The Washington financier who first proposed creation of a trust
fund to retire the national debt has written a book outlining a new
plan that would prevent Congress from raiding the fund to
supplement the cost of regular government programs. In 1982 he
suggested a temporary 5% tax on manufacturers sales. The income
would go into a debt trust fund similar to the highway trust fund.
The $1 trillion federal debt would have been retired in five years
(by 1985 or 1986) under that proposal. In the past decade, however,
federal trust fund have not fared as well. For example,
contributions to the social security fund essentially are borrowed
for the regular budget. The trust fund contains federal I.O.U.s. A
special tax that raised secure funds exclusively for debt
retirement might well get public support. Without federal interest
payments, the 1992 federal deficit would have been cut to $114
billion from $314 billion.
Washington banker and attorney Charles W. Steadman, who made the
1982 proposal, now has eliminated the trust fund from his method of
paying off the debt. In "The National Debt Conclusion: Establishing
the Debt Repayment Plan," (Praeger Publishers, November 1993),
Steadman lays out his proposal to eliminate the debt in ten years.
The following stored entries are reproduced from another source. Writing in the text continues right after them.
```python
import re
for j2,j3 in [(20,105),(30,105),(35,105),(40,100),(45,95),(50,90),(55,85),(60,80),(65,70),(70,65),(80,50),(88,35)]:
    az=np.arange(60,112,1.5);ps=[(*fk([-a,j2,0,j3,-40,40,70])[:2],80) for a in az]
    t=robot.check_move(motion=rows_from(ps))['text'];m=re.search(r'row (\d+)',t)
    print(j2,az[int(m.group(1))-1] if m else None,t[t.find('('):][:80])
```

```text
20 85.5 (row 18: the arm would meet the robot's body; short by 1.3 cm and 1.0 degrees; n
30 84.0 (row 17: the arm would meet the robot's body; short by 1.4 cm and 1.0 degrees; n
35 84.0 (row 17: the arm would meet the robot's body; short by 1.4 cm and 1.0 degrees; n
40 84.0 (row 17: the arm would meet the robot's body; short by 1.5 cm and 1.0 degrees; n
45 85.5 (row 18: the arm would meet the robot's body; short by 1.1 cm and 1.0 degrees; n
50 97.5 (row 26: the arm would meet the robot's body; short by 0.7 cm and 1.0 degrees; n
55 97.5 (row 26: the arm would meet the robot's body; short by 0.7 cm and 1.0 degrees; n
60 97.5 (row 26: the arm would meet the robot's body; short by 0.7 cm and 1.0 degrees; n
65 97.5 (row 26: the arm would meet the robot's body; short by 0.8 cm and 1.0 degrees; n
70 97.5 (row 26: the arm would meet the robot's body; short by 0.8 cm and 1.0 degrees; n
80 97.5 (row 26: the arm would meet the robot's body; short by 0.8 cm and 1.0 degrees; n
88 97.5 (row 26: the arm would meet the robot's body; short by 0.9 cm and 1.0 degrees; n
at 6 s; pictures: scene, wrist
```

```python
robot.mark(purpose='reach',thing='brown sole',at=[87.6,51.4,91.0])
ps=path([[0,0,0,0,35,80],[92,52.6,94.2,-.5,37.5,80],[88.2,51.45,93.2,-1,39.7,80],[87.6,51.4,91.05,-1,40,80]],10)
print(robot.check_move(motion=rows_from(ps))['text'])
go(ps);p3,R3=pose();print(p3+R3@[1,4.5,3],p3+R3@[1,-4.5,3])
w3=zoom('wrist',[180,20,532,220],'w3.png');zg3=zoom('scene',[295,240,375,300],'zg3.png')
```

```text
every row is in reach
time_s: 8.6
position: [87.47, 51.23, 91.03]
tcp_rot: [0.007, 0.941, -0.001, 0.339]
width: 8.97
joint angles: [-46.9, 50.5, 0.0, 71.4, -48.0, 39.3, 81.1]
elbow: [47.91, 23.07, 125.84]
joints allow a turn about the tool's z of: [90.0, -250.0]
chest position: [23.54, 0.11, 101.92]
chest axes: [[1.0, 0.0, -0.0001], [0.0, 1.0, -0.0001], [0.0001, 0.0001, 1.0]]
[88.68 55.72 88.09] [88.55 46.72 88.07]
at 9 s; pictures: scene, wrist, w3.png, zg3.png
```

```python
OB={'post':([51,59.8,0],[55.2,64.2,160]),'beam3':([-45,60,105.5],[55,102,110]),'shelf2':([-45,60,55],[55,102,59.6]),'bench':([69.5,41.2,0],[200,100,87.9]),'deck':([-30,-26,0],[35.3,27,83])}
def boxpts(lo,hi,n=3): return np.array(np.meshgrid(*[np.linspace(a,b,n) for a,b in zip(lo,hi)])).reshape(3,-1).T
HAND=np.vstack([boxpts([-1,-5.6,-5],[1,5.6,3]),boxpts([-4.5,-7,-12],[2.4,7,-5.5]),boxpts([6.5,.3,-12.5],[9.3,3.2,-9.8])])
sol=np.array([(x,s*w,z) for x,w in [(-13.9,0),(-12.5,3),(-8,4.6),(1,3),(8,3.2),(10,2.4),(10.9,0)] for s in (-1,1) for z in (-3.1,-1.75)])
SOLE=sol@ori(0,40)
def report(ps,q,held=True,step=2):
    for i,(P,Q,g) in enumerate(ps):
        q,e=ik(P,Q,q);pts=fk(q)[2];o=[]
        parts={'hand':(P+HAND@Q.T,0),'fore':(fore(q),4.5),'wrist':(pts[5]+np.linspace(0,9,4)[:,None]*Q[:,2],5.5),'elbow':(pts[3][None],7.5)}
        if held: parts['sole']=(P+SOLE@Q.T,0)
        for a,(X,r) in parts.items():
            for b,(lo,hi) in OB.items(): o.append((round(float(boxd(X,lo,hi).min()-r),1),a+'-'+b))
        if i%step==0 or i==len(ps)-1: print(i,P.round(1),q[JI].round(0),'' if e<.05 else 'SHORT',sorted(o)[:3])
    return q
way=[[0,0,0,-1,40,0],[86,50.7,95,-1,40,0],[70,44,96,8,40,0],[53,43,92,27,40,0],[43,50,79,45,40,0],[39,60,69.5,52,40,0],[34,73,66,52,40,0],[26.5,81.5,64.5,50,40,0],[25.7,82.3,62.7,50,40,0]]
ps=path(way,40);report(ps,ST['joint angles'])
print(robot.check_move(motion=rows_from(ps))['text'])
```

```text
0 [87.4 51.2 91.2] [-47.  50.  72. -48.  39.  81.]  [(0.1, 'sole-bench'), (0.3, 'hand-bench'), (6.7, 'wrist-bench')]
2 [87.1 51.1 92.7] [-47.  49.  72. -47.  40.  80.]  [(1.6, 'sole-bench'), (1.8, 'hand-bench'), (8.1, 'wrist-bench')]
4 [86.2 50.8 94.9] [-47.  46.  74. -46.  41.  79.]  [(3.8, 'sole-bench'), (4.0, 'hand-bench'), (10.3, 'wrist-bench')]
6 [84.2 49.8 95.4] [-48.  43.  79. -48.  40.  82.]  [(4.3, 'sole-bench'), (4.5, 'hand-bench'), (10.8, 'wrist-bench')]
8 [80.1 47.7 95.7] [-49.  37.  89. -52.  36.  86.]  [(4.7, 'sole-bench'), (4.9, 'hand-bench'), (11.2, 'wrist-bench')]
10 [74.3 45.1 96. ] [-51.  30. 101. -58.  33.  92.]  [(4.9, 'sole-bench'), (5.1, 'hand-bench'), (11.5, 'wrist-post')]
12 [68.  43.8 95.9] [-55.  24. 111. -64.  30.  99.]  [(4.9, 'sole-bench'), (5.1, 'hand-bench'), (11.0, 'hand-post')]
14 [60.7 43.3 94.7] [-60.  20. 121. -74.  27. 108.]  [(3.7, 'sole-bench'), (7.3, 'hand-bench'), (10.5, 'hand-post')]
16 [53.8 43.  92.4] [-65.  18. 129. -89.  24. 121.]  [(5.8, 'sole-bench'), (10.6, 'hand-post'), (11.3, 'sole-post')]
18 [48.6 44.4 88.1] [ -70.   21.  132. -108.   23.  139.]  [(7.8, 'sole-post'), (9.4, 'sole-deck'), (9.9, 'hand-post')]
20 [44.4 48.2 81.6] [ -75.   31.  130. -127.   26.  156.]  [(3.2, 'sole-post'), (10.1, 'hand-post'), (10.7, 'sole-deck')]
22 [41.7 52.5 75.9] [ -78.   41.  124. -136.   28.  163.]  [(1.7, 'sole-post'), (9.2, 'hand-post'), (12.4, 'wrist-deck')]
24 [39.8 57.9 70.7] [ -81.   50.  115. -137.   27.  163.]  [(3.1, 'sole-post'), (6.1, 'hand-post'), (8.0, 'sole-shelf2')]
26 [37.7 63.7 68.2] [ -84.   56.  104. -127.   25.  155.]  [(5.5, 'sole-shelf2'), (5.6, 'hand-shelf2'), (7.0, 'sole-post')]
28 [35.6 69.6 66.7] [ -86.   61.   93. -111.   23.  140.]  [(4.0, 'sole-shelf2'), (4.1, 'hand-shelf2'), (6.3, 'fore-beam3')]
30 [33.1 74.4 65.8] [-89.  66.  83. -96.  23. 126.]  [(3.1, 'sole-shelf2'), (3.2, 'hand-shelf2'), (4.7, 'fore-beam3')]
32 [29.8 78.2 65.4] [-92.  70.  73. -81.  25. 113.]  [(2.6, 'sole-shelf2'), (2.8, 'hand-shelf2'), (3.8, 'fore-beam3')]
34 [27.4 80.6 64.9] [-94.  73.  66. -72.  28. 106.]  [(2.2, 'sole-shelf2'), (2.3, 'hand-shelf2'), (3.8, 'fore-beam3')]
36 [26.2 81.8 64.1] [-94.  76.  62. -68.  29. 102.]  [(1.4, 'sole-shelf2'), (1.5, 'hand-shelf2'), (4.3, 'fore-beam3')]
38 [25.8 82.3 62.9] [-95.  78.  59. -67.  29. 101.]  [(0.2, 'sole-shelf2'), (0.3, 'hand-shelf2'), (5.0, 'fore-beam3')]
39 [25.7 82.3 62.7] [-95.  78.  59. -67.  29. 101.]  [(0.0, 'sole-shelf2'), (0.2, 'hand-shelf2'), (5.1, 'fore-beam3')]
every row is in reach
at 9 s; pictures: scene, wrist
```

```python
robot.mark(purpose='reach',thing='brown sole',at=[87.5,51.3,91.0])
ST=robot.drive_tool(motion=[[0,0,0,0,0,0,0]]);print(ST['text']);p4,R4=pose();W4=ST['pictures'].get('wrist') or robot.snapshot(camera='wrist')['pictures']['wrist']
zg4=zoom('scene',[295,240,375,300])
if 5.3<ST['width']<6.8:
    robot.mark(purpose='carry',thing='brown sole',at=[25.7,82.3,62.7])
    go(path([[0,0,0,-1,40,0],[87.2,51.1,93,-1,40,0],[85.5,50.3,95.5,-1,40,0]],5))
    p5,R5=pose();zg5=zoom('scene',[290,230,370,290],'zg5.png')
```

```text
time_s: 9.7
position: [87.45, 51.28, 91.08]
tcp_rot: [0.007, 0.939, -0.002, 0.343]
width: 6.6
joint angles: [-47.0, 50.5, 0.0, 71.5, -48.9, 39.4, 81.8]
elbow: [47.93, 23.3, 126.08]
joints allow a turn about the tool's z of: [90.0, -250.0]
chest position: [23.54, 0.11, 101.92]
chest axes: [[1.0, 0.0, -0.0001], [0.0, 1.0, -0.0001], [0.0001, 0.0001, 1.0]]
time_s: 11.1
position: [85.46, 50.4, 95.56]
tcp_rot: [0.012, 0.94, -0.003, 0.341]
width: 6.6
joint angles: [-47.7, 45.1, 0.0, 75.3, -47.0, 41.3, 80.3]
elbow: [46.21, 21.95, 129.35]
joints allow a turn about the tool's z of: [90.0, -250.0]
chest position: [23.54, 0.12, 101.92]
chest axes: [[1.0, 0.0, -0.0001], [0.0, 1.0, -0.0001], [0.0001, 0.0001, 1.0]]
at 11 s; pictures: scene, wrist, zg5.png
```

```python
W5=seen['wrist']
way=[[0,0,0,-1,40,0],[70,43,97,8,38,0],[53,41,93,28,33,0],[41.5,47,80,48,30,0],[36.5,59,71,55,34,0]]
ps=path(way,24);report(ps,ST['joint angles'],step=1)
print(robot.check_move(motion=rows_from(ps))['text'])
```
Steadman would issue new debt bonds for existing federal government
debt securities in a single exchange. A sales tax at the producers'
level would be dedicated solely to paying off the new debt bonds on
schedule. There would be no trust fund. The rate of the sales tax
would be scheduled to raise only enough money each year to call the
bonds scheduled for retirement in that year. The debt bonds could
be retired only by income from the special purpose tax. Steadman's
plan establishes a contract between the government and the
bondholders, who would have no claim on general funds of the United
States. The Congress would have no way to borrow from the debt
retirement receipts. Steadman argues that America must adopt a
fundamentally different fiscal structure before the debt burden
ultimately causes collapse of the nation's financial structure.